Why I Hate French… Food or Dating. I Hate French Dating!

So I did something that I have never done before. Something Ma Dear would clutch her pearls and roll around in her grave for. Something my friends would probably be shocked by. Something I am not all that proud of…

I asked a woman out… on a non-date.

** crickets **

Ummm this is a big deal! Don’t roll your eyes at the screen. I have never ever evvvvver asked anyone out before.  Male or Female.1 And no it’s not because I am a “femme“, it’s because I’m southern…

Didn’t I tell you about rolling your eyes at people?

To be completely honest, I have never been interested in anyone that wasn’t extremely vocal about being interested in me. And then this happened.
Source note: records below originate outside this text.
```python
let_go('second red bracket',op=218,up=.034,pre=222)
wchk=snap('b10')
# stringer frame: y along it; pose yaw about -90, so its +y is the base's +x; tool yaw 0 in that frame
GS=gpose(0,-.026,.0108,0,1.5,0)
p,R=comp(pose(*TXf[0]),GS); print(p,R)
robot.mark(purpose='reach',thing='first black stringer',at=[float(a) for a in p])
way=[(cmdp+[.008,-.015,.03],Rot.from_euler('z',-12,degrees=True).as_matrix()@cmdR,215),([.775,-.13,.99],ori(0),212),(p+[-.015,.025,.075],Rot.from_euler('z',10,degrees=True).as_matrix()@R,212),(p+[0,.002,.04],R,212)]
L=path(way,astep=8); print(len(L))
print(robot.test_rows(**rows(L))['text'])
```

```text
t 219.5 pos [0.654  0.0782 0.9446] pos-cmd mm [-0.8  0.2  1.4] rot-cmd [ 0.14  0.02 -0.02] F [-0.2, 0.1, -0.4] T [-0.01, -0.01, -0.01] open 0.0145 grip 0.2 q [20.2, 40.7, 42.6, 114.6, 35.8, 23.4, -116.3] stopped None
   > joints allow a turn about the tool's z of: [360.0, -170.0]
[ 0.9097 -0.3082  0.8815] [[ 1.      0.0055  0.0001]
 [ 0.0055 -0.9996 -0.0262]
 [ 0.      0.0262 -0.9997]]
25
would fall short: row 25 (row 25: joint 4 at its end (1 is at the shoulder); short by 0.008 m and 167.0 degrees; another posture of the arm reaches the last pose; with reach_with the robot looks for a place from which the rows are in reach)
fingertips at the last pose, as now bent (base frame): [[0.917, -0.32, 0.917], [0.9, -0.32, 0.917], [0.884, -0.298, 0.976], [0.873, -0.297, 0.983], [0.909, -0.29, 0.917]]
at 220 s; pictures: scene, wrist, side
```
My 28th birthday. Ahem My 4th…I mean 5th… 28th birthday 2

No it wasn’t one of those “I’m Old and Alone” moments. No nightmares about being a cat lady 3. And chiiiile please know my biological clock has no batteries. This is all because my friends decided to get me a groupon for French food and wine tasting… for two.


And then there was the movie on Netflix where the girl didn’t take the chance… and then there was a train accident… I think someone lost a leg.  Maybe it was a toe? Well whatever limb it was, I felt the need to go out on a it (you see what I did there). So I did.
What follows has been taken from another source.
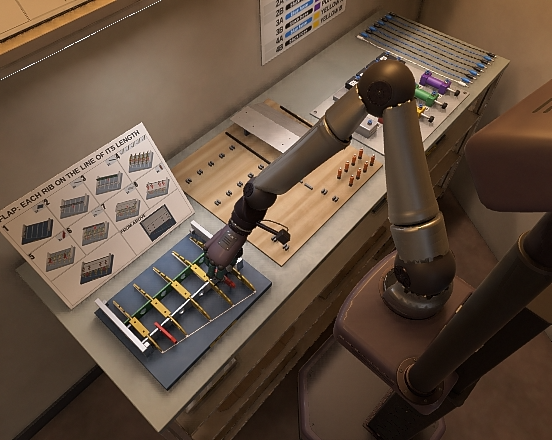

The who is not really important at this point.  Friend of a friend of a friend of a friend who knows a friend. I don’t even know her very well but I figured we could get tipsy and eat a croissant.

So… I asked. And she answered… with a yes

Score! And Duh! hair flip

Then I actually called to make the reservation and the time was wrong.

So… I re-asked. She didn’t re-answer. I rescinded.

Boooo! And Tuh! resting bitch face

Anyone want a crepe?


Kristi K is the K of the KWord. She is a part-time blogger and full-time lezzie. Born, bred and cultivated in Dade county, you can usually find her sipping super juice at a local hole in the wall bar or stirring up trouble on Twitter at @kristiweb.

  1. I know that lesbians like to forget they have ever enjoyed the company of a man, but seeing that I almost married one… that’s a bit hard. 
  2.  Count with your fingers… I did. 
  3. I have a dog…. named Champagne. Feel free to judge me.